Definitive Materials Filed by Investment Companies. (497)
08 Novembro 2012 - 6:06PM
Edgar (US Regulatory)
PYXIS FUNDS II
Supplement dated November 8, 2012 to the Summary Prospectus for
Pyxis Money Market Fund II and the Pyxis Funds II Prospectus and Statement of Additional Information,
each dated February 1, 2012, as supplemented from time to time
This Supplement provides new and additional information beyond that contained in the Summary Prospectus, Prospectus and Statement of
Additional Information and should be read in conjunction with the Summary Prospectus, Prospectus and Statement of Additional Information.
On
October 25, 2012, the Board of Trustees of Pyxis Funds II, on behalf of Pyxis Money Market Fund II, a series of Pyxis Funds II (the Fund), upon the recommendation of the Funds adviser, Pyxis Capital, L.P., approved a plan to
liquidate the Fund, such liquidation to take place on or about December 21, 2012 (the Liquidation Date). Any shares of the Fund outstanding on the Liquidation Date will be automatically redeemed on that date. Such redemptions will
not be subject to any sales charges including contingent deferred sales charges. It is expected that, on or about December 21, 2012, the cash proceeds of the liquidation will either be distributed to shareholders of the Fund at $1.00 per share
in a complete redemption of their shares or, for investors that hold shares of the Fund through a Pyxis Funds Individual Retirement Account, reinvested in an equivalent amount of shares at $1.00 per share in the Pyxis Money Market Fund (Bedford
Shares of the Money Market Portfolio of the RBB Fund, Inc.). For federal income tax purposes, the automatic redemption on the Liquidation Date will generally be considered a taxable event like any other redemption of shares. However, given the
Funds constant net asset value of $1.00 per share, this redemption is generally not expected to result in a gain or loss to the shareholder for federal income tax purposes. In addition, the Fund may make one or more distributions of income to
shareholders on or prior to the Liquidation Date in order to eliminate Fund-level taxes. These distributions generally will be taxable to shareholders as ordinary income. The Fund does not expect to realize and therefore does not expect to
distribute any capital gains. Shareholders should consult with their tax advisors for more information about the tax consequences to them of the Funds liquidation, including any state, local, foreign or other tax consequences.

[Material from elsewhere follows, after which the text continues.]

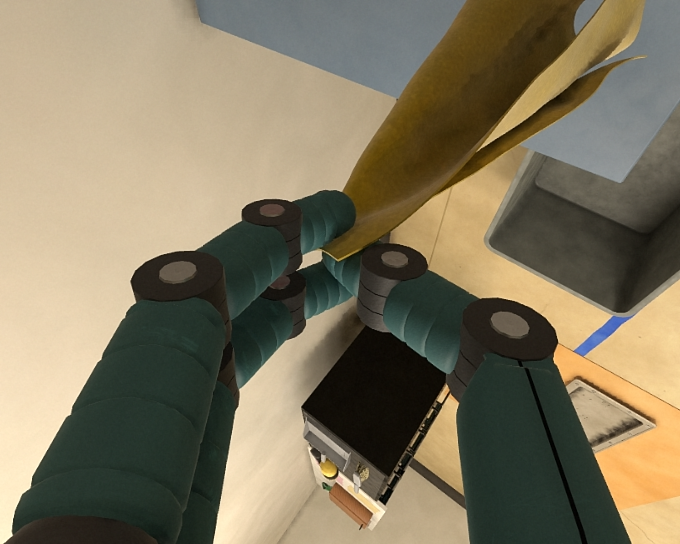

At any time prior to the Liquidation Date, shareholders may redeem their shares of the Fund pursuant to the procedures set forth under Redemption
of Shares beginning on page 112 of the Prospectus, as supplemented. Shareholders may also exchange their shares, subject to minimum investment account requirements and other restrictions on exchanges as described under Exchange of
Shares on page 116 of the Prospectus, as supplemented. Any such redemption or exchange of Fund shares for shares of another fund will generally be considered a taxable event for federal income tax purposes. However, to the extent the Fund
maintains a net asset value of $1.00 per share, any such redemption or exchange generally will not result in gain or loss to shareholders for federal income tax purposes. Shareholders who hold their shares in the Fund through a financial
intermediary should contact their financial representative to discuss their options with respect to the Liquidation and the distribution of such shareholders redemption proceeds.

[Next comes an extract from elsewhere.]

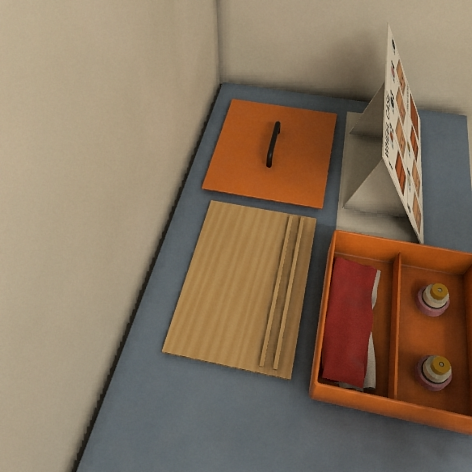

The Fund is closed to new investors and existing investors, including shareholders who hold an account directly with the Fund and those shareholders who invest in the Fund through a financial intermediary
account, a financial platform, defined contribution, defined benefit or asset allocation program (collectively, financial intermediaries), and shareholders who invest through automatic investment plans. In addition, exchanges into the
Fund are not permitted.
INVESTORS SHOULD RETAIN THIS SUPPLEMENT WITH THE SUMMARY PROSPECTUS, PROSPECTUS AND STATEMENT OF
ADDITIONAL INFORMATION FOR FUTURE REFERENCE.